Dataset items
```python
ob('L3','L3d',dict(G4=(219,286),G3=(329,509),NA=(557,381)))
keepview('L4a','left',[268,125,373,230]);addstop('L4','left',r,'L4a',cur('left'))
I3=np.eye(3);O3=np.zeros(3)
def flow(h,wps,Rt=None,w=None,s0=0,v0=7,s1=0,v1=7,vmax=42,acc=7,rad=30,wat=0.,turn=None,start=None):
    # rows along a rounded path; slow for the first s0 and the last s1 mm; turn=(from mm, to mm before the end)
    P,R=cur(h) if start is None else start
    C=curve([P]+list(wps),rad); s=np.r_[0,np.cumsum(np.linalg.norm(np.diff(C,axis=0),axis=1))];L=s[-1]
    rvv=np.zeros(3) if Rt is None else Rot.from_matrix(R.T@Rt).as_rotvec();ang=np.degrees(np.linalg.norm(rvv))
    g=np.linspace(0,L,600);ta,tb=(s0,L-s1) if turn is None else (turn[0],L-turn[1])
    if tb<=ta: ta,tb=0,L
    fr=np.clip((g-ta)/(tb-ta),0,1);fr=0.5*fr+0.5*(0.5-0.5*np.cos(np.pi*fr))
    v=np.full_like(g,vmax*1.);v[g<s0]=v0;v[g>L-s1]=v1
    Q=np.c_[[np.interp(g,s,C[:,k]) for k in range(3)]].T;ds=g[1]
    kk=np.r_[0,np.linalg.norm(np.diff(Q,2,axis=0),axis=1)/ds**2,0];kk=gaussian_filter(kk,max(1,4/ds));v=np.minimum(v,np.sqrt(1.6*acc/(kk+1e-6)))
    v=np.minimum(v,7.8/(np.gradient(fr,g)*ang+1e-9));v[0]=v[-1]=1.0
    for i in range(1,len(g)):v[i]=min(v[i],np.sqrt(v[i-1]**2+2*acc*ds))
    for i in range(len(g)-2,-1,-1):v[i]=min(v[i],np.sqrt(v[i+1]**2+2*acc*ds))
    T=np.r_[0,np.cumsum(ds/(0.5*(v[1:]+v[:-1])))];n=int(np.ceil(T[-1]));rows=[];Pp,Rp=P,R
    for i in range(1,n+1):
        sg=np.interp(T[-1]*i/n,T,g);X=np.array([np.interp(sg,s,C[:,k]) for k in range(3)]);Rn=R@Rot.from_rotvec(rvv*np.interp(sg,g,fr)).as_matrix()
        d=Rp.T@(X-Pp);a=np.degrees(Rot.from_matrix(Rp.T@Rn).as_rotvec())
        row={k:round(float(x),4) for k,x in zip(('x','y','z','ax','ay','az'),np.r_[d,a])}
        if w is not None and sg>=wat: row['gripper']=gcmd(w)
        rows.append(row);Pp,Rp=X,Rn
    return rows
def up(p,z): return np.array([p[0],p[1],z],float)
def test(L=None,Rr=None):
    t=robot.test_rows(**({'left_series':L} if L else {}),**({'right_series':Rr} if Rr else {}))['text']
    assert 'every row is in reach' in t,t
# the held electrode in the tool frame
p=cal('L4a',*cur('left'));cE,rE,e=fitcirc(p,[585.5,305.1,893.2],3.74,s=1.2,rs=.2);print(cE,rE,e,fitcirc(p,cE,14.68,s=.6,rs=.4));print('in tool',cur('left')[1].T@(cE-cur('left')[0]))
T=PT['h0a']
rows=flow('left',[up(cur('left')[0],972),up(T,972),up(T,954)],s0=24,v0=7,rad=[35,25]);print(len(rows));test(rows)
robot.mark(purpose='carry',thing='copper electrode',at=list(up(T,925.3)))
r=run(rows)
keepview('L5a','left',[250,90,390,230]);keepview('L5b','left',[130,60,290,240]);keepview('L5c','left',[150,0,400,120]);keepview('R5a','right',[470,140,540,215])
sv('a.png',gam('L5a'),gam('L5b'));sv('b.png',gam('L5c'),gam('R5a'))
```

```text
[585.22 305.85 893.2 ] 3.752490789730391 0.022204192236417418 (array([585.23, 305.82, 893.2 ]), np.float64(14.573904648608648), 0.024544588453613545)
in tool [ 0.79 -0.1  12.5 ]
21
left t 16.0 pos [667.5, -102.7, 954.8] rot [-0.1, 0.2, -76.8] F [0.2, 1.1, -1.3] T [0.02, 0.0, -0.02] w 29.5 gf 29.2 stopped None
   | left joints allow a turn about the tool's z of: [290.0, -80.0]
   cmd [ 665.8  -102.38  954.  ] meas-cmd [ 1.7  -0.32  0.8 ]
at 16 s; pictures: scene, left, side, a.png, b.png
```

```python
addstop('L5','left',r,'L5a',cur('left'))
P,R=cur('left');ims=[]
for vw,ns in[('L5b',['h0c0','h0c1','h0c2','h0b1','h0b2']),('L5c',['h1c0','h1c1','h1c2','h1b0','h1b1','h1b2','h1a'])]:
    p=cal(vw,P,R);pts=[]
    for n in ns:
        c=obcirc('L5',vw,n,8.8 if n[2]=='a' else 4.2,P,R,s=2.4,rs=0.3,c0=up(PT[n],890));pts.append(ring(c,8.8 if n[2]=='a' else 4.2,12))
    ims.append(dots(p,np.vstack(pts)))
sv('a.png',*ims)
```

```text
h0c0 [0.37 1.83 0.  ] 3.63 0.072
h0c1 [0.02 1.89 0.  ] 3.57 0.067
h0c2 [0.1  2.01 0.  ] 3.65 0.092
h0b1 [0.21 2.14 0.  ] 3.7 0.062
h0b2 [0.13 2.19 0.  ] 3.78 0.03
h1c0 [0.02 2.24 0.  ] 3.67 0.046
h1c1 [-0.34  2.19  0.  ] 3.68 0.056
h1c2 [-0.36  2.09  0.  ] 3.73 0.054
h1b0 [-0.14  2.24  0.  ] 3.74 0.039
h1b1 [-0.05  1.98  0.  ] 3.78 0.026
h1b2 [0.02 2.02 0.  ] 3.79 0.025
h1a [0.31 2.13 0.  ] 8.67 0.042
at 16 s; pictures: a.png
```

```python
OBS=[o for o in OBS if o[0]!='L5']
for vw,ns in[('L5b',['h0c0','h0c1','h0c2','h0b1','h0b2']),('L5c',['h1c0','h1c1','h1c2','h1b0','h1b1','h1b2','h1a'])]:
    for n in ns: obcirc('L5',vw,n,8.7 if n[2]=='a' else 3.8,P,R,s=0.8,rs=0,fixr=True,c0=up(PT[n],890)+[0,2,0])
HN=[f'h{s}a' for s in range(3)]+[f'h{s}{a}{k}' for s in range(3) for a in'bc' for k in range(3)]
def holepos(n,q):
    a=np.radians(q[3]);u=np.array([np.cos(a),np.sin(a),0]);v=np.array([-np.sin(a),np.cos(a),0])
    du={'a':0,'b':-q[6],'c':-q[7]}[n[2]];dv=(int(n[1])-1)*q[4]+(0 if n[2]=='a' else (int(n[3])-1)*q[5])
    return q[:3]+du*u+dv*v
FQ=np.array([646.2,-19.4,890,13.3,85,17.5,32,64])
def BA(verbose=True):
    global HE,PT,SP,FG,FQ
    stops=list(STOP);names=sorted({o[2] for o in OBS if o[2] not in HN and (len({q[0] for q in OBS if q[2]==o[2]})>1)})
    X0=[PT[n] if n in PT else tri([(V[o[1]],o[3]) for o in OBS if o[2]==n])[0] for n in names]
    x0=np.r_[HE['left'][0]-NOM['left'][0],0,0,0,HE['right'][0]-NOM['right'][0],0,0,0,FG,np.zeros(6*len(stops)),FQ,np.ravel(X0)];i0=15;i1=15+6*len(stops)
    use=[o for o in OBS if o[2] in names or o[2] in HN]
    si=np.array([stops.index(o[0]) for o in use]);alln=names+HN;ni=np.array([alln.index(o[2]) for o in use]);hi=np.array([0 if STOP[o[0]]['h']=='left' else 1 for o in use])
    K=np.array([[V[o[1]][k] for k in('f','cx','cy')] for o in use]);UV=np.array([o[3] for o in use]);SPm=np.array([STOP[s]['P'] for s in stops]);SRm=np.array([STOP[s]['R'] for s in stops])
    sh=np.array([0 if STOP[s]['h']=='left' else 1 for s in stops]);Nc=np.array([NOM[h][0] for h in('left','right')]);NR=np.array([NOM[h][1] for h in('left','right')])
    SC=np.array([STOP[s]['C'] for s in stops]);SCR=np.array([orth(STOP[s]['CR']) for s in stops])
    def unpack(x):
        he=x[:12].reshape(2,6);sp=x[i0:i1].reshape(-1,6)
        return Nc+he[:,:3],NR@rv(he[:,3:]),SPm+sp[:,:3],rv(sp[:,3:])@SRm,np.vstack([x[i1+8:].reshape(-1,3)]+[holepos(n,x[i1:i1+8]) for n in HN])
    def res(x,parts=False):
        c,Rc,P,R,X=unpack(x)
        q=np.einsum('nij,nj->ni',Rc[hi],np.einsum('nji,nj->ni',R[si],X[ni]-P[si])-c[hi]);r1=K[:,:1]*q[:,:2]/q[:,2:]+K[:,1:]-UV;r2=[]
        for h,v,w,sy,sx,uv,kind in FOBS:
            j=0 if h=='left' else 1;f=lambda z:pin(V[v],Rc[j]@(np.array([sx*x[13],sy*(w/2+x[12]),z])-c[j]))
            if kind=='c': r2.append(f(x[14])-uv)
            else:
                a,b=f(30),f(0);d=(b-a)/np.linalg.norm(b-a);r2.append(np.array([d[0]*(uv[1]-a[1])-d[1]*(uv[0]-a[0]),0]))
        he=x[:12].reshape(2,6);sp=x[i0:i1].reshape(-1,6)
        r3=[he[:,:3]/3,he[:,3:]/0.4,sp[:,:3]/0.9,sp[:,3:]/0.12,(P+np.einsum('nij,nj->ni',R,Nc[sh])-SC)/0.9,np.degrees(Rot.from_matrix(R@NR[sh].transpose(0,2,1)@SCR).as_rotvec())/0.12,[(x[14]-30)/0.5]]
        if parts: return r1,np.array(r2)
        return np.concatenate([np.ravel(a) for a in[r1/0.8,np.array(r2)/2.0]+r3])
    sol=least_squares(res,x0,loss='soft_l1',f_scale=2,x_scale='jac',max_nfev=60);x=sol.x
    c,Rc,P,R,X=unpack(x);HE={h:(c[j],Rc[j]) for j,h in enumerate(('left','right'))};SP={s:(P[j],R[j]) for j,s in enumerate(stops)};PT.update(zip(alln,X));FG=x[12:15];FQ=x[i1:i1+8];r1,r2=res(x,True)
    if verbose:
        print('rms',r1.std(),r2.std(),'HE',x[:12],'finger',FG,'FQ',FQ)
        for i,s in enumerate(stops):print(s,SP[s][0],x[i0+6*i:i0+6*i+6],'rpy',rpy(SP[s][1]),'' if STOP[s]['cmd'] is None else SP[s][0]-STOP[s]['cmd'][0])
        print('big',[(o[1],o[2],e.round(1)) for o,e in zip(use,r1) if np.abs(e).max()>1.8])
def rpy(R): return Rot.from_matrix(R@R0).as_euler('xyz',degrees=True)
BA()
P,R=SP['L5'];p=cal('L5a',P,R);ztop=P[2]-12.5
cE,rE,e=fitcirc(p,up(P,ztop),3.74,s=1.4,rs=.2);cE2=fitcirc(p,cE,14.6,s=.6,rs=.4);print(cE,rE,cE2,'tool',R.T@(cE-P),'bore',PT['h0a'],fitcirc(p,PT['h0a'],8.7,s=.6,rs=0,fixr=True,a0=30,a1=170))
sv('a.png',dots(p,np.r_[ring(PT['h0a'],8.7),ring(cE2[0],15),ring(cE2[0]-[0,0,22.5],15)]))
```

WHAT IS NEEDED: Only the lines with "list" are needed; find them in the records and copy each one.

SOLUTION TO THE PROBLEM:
    C=curve([P]+list(wps),rad); s=np.r_[0,np.cumsum(np.linalg.norm(np.diff(C,axis=0),axis=1))];L=s[-1]
robot.mark(purpose='carry',thing='copper electrode',at=list(up(T,925.3)))
    stops=list(STOP);names=sorted({o[2] for o in OBS if o[2] not in HN and (len({q[0] for q in OBS if q[2]==o[2]})>1)})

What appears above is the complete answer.